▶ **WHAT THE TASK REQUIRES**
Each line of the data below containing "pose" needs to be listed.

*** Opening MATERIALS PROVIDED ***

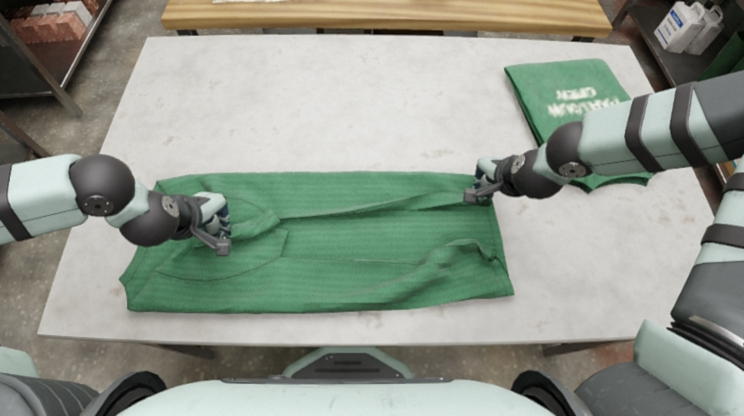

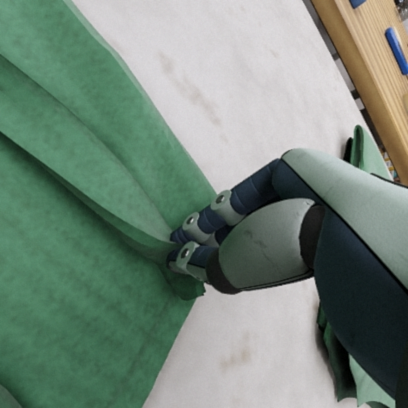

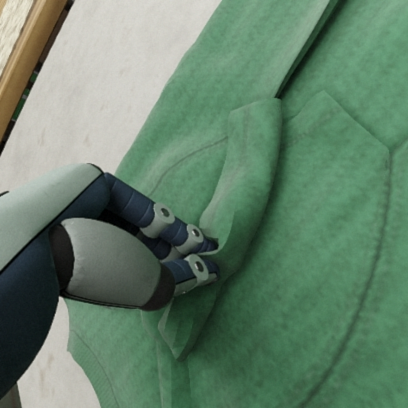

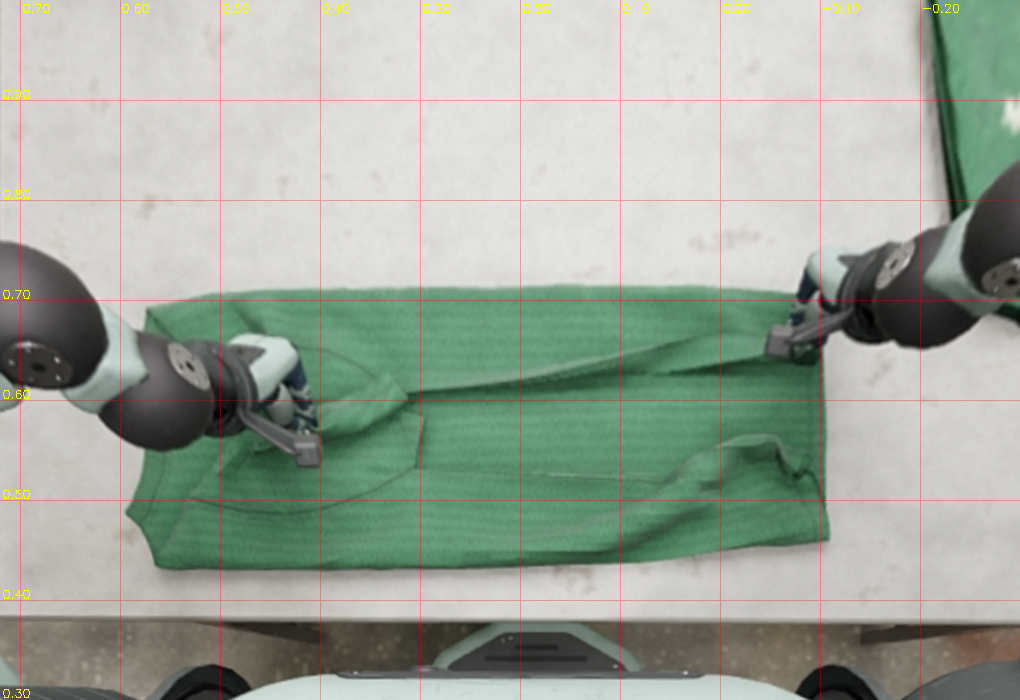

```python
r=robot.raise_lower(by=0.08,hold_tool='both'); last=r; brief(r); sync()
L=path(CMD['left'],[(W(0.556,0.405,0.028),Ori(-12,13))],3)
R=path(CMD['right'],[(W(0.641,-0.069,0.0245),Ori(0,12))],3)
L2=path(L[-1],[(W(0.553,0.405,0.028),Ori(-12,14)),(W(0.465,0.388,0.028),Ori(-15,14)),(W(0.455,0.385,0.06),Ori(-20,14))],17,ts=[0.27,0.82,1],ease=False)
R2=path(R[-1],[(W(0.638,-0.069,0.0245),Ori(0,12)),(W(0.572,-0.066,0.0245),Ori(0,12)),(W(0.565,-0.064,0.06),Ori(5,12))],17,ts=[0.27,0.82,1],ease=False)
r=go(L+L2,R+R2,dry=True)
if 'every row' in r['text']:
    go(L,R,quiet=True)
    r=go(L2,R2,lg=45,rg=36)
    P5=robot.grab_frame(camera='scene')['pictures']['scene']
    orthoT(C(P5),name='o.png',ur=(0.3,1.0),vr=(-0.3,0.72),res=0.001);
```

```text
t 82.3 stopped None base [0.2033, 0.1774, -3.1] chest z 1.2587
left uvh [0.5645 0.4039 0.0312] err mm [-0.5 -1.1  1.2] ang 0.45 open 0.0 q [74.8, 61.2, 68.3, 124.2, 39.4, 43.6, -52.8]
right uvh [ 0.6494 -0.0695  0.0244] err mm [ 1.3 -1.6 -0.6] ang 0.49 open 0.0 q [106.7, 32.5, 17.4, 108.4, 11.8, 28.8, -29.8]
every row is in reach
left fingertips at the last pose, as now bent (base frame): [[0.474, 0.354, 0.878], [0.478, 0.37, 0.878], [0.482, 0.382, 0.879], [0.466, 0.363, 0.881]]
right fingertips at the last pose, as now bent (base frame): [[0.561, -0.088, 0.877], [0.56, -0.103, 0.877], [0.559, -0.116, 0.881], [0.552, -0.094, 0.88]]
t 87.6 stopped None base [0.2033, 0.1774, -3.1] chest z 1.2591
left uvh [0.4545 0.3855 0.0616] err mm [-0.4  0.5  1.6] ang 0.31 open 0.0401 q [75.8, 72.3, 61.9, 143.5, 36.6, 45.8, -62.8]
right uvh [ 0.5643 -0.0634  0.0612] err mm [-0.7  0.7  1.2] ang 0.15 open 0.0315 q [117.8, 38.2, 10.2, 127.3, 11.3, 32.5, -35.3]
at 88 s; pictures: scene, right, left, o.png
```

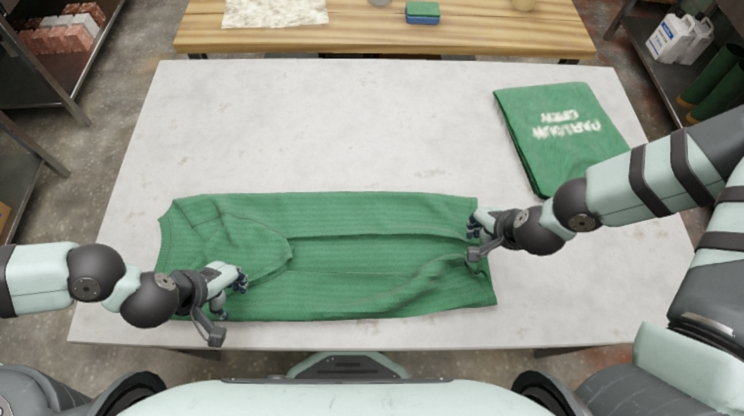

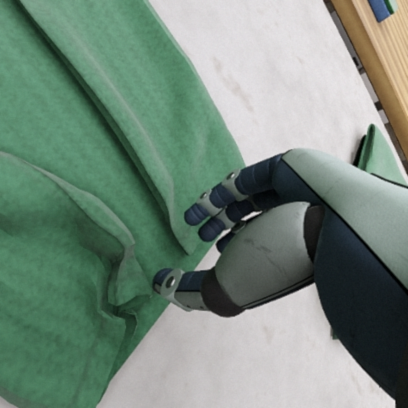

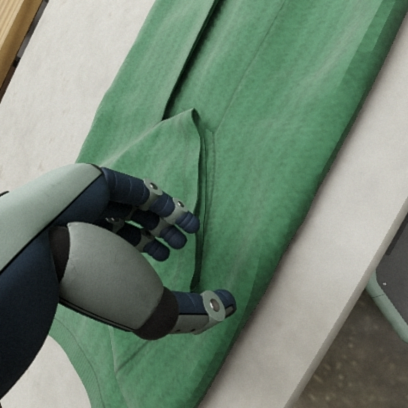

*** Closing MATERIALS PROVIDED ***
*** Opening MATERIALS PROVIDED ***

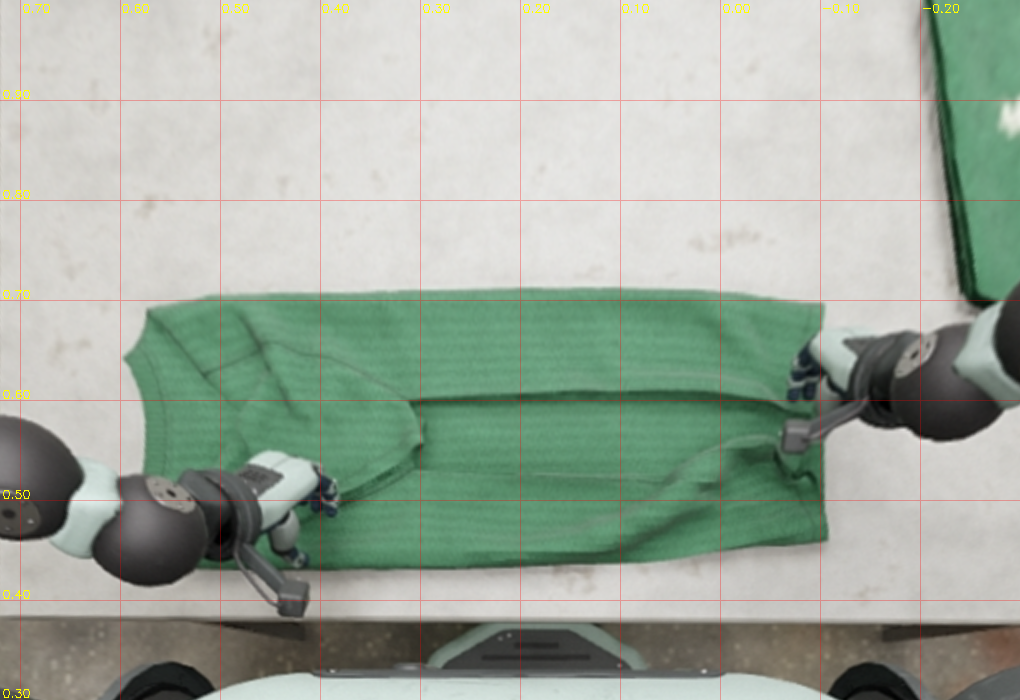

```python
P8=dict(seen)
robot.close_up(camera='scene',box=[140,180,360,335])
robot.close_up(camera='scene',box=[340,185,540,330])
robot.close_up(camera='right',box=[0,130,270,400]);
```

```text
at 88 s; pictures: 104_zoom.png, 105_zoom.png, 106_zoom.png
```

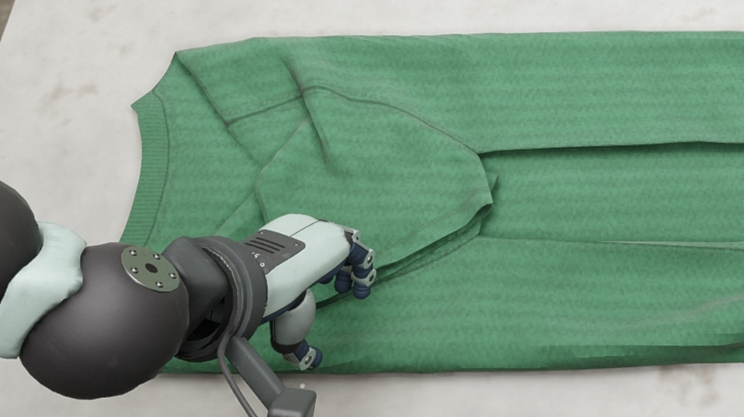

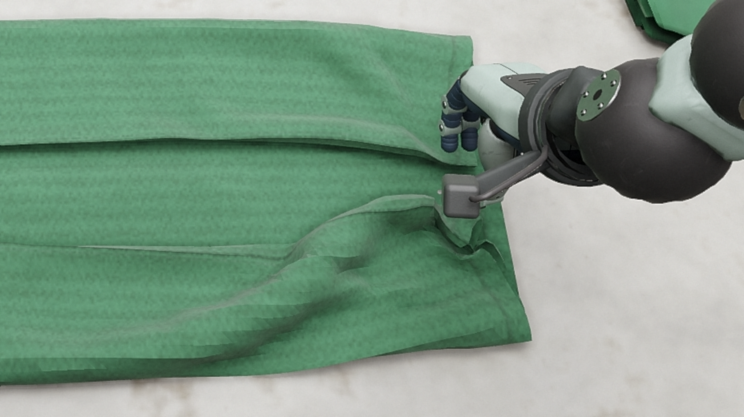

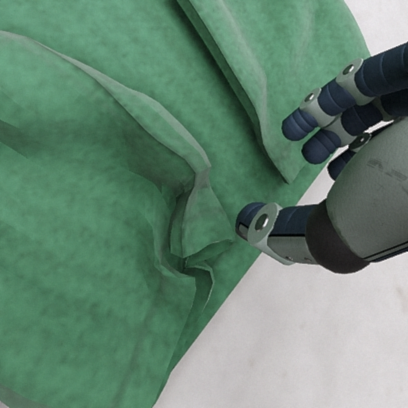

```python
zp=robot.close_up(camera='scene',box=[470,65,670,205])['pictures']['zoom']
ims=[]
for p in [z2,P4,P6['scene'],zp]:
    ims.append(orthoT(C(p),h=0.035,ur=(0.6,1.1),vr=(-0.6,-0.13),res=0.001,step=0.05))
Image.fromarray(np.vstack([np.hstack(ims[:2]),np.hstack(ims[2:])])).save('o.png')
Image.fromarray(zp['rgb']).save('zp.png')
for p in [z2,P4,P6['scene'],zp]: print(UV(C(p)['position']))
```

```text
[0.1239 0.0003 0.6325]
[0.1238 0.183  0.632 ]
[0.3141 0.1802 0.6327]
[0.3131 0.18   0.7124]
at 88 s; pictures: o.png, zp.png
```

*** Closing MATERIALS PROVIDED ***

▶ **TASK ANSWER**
left fingertips at the last pose, as now bent (base frame): [[0.474, 0.354, 0.878], [0.478, 0.37, 0.878], [0.482, 0.382, 0.879], [0.466, 0.363, 0.881]]
right fingertips at the last pose, as now bent (base frame): [[0.561, -0.088, 0.877], [0.56, -0.103, 0.877], [0.559, -0.116, 0.881], [0.552, -0.094, 0.88]]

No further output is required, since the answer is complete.